Suicidal teens just as likely to talk to janitor as counsellor, says Minister

Depressed or suicidal teens are just as likely to confide in the school caretaker as they are a guidance counsellor, Education Minister Ruairi Quinn has claimed today.

The former teacher defended Government cuts to guidance counsel services, insisting a whole-school approach can lead to early intervention and prevent the kind of tragedies seen over recent months.

"If somebody trusts a teacher and something has happened, and I know this myself from having taught in third level, they will go to the person with whom they feel most comfortable," Mr Quinn said.

"It could be the cleaner, it could be the maintenance man, or it could be the physical education or sports teacher."

Mr Quinn and Junior Minister responsible for mental health Kathleen Lynch have launched new national guidelines for preventing suicide in secondary schools.

The 10-point plan, which also promotes positive mental health among pupils, will be sent to every school in the country in the coming weeks.

Schools will be asked to evaluate their existing policies for identifying and supporting troubled teens, and adopt the Government guidelines.

The Institute of Guidance Counsellors accused the Government of introducing the guidelines in an attempt to cover up the removal of qualified counsellors from schools.

In a statement, the group said while it was welcome that all members of staff such as trusted teachers be vigilant, a guidance counsellor with therapeutic and counselling training was better equipped to support a child with suicidal thoughts.

“A parent may notice their child’s arm is broken, that does not mean you don’t have to take him to the doctor,” it said.“

“The guidance counsellor is qualified and certified whereas the classroom teacher is overworked and not an expert in counselling or therapeutic intervention.”

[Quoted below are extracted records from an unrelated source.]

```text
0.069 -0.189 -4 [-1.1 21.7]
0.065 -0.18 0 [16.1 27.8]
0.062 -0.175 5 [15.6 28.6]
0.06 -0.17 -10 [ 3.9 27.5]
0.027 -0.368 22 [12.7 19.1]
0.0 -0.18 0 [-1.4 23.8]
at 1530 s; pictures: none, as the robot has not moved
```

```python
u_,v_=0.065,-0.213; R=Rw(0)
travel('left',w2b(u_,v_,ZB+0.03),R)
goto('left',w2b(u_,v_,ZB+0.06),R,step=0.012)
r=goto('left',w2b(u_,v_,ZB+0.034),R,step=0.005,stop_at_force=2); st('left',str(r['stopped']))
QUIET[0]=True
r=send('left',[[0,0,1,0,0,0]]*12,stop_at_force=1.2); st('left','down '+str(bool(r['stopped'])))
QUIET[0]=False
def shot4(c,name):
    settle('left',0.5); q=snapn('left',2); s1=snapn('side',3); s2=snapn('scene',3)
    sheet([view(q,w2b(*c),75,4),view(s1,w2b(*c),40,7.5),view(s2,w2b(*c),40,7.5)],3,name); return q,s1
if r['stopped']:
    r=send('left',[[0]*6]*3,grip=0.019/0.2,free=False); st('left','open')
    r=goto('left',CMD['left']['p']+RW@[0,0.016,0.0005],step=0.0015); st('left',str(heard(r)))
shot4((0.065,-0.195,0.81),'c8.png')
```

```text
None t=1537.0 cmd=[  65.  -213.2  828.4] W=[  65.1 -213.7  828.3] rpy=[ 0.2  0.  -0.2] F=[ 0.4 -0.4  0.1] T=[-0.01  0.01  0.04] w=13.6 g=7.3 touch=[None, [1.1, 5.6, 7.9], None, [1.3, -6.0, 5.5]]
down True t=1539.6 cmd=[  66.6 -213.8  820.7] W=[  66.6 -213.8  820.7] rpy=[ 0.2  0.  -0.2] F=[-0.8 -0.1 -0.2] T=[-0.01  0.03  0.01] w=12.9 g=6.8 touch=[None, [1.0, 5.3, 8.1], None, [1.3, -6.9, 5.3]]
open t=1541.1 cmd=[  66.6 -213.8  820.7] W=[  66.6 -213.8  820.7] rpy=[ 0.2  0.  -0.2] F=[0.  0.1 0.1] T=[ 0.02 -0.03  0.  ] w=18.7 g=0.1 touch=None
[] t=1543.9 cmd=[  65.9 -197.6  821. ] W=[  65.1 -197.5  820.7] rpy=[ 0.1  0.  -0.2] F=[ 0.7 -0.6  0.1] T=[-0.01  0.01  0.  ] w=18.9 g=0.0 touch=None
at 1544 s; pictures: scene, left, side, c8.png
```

The whole school community - including students, teachers, principals, health personnel, school managers and school visitors - will be asked to be vigilant for struggling pupils.

Where an issue is identified, depending on how serious it is, the school then co-operates with the Health Service Executive.

Mr Quinn insisted this would be more effective than employing a single guidance counsellor.

"It's the role of parents, it's the role of the health service, and a whole host of others," he said.

"Guidance counsellors provide guidance in relation to career options and career choices. But they might not necessarily be the first person in the school community to notice a change in the behaviour of a pupil that would warrant further scrutiny.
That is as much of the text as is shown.